Selamat membaca
{{{{{{{{{{{{{{{{{{{{{{{{{{{{{{{{{{{{
W&M Boutique And Photo Studio
Sebuah mobil terlihat memasuki area parkir gedung dengan logo besar W&M terlihat jelas, dari pintu mobil yang terbuka keluar seorang wanita paruh baya, namun tetap cantik dan juga tampak awet muda,
Flats shoes yang di pakainya serasi, dengan baju santainya. Membuat penampilan wanita paruh baya ini tetap eye match, di pandangan semua orang yang menatapnya kagum.
Ia memasuki butik dengan segera, hendak menemui si pemilik butik yang kebetulan adalah anaknya sendiri. Ya … ia adalah Elisa Wardhana, yang saat ini sedang di sapa ramah oleh pegawai yang bekerja di butik yang
dulunya adalah miliknya sendiri.
"Selamat siang, Nyonya. Bagaimana kabarnya?" sapa dan tanya salah satu pegawai ramah, menyambut dengan senyum semakin lebar saat Elisa menyahutinya dengan senyum juga.
"Siang, kabar baik. Bagaimana dengan kamu, sehat kan?"
"Sehat, Nyonya. Terima kasih."
"Dimana Nona?" tanya Elisa saat tidak mendapati eksistensi sang anak, biasanya jika menjelang makan siang begini ia melihat anaknya sedang berkeliling butik.
"Ah! Nona sedang sibuk dengan studio, Nyonya."
"Oh … Lalu, bagaimana dengan butik? Apa semakin ramai?" tanya elisa, sambil berjalan dengan diikuti oleh pegawai yang tadi menyambutnya ramah.
"Tentu, Nyonya.
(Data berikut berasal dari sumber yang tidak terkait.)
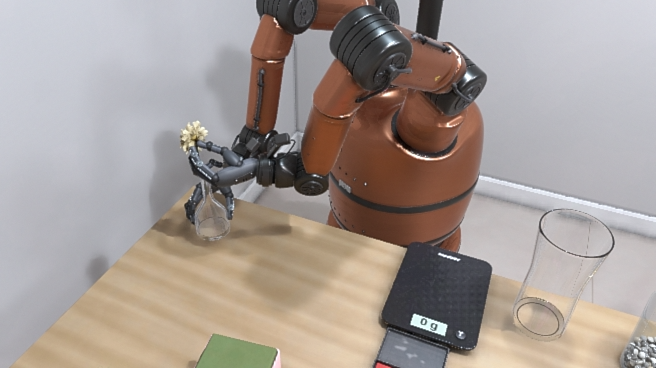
Hari ini kita juga sedanga ada tamu VIP, kebetulan sedang menunggu Nona Queeneira. Dia bilang, hanya ingin Nona yang melayani," jelas si pegawai, membuat Elisa mengernyit namun tidak heran, karena
ia sering melihat banyak pelanggan yang hanya ingin di layani langsung oleh anaknya, apalagi dengan title VIP atau pelanggan tetap.
"Kali ini dari mana?" tanya Elisa, kemudian duduk tepat di belakang seseorang yang sedang dimaksud oleh si pegawai.
Sedang seseorang yang dimaksud atau juga Gavriel ini segera melihat ke asal suara, saat mendengar suara familiar seorang wanita yang duduk tepat di belakangnya.
"Onty," panggil Gavriel dengan suara baritonenya, membuat seseorang yang dipanggil onty itu menoleh dan menatapnya terkejut.
"Loh! Gavriel, kamu disini," pekik Elisa kaget, sedangkan Gavriel hanya tersenyum kecil dengan kepala mengangguk singkat.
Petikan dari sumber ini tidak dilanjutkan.